Teasing Gabrielle, Tiffany said, “This is not very romantic so far!”
Gabrielle patted her arm. “Well, no, Tiffany, it isn’t! Horace is a wonderful handler. Even Norman Axelrod admitted tha
t. Norman’s gripes about Horace had nothing to do with how Horace presented Isaac. But Horace is not the romantic type. What I’m leading up to is that I drove through this simply terrible rain to get to the show, which was in Portland, at some enormous convention center. Shows are so chaotic! I got up at four o’clock in the morning, and then I drove all the way there. Then I did have the sense to carry Molly. To keep her clean, of course. But she’d been in the car all that time, and she really had to go. And once I got indoors, there were these rows of pens with cedar shavings and so forth, and I thought, well, here are the potties! So I let Molly in one, only it turned out that they were private. And some dragon of a woman came charging at me. And poor Molly still hadn’t had a chance to relieve herself. So what could I do? I picked her up and took her outdoors again, and I put her on the ground. She ended up dripping wet, with her feet all muddy.”
“You have a great future with Harlequin,” Tiffany said. “This is getting more romantic by the second.”

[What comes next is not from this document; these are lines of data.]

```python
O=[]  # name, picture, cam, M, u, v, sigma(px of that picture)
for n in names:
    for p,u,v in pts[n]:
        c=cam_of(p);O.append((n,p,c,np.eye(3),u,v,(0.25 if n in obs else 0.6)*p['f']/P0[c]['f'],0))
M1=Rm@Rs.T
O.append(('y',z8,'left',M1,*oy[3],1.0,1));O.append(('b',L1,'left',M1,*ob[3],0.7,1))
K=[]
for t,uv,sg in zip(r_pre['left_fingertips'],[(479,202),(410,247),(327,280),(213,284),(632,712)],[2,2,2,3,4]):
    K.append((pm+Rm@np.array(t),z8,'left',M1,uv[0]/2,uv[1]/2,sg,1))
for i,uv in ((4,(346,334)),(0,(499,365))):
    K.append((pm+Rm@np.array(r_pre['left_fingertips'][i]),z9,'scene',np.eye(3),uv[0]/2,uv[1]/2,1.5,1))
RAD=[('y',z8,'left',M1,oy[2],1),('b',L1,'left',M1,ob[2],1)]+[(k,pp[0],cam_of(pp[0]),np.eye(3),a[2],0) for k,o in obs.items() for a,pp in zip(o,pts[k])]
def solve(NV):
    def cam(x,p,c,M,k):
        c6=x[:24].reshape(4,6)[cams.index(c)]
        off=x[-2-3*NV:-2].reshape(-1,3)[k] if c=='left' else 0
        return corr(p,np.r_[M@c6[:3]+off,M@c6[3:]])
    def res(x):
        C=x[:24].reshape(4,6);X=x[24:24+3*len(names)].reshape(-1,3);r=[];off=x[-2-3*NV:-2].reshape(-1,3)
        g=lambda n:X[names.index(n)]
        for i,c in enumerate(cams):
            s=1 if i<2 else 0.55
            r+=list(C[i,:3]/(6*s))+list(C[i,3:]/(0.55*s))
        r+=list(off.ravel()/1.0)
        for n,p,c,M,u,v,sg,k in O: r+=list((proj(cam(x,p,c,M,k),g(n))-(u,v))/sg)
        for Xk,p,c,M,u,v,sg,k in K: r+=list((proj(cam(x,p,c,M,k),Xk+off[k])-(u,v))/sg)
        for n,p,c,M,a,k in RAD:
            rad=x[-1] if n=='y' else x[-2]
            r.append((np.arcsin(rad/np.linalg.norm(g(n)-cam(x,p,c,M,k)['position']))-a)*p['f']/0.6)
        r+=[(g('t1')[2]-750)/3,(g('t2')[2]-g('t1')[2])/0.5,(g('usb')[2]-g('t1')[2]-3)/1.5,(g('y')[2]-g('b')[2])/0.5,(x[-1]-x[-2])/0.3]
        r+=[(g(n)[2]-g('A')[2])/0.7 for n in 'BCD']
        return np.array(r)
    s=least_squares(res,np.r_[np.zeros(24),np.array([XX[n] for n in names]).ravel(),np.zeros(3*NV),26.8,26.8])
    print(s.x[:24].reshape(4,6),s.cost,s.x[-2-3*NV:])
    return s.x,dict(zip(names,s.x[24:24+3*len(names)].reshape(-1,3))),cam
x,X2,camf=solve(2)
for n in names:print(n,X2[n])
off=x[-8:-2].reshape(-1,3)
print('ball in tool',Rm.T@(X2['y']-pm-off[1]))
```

“Isn’t it!” Gabrielle went on. “Well, it does now. You’ll see! So there I was, carrying Molly back inside, and she really was a mess. Meanwhile, I still hadn’t seen a sign of Horace Livermore. I asked four or five people, and they were about as helpful as that dragon woman with the private dog potties. So I thought, What am I doing here? This is not fun! And I turned around and tried to leave. Only it turned out that when I’d taken Molly out the first time, I’d lost the little piece of paper saying she belonged there.”
“The entry,” I supplied.
“Yes, the entry. You have to have it when you take a dog out of the building. To prove you’re not stealing the dog, you see, Tiffany. And I’d had it the first time, so I must’ve dropped it when I put Molly on the ground. The people at the exit were perfectly nice. They’re just ordinary people, volunteers. They weren’t going to have me arrested. But they were not going to let me take Molly home, either. They kept explaining some dreadful, complicated procedure. I was perfectly miserable.” Gabrielle paused. “And along came Buck Winter.” Her voice lingered on the name as if it were astoundingly famous and satisfyingly distinguished. And along came Winston Churchill. “Buck,” she continued, with a verbal caress, “knows everyone. He just swept us up—he’s a big man—and in no time, he had Molly on his grooming table—he has the most beautiful golden retriever—and he found Horace, and he made Horace handle Molly himself. And Molly went Winners Bitch and Best of Opposite.”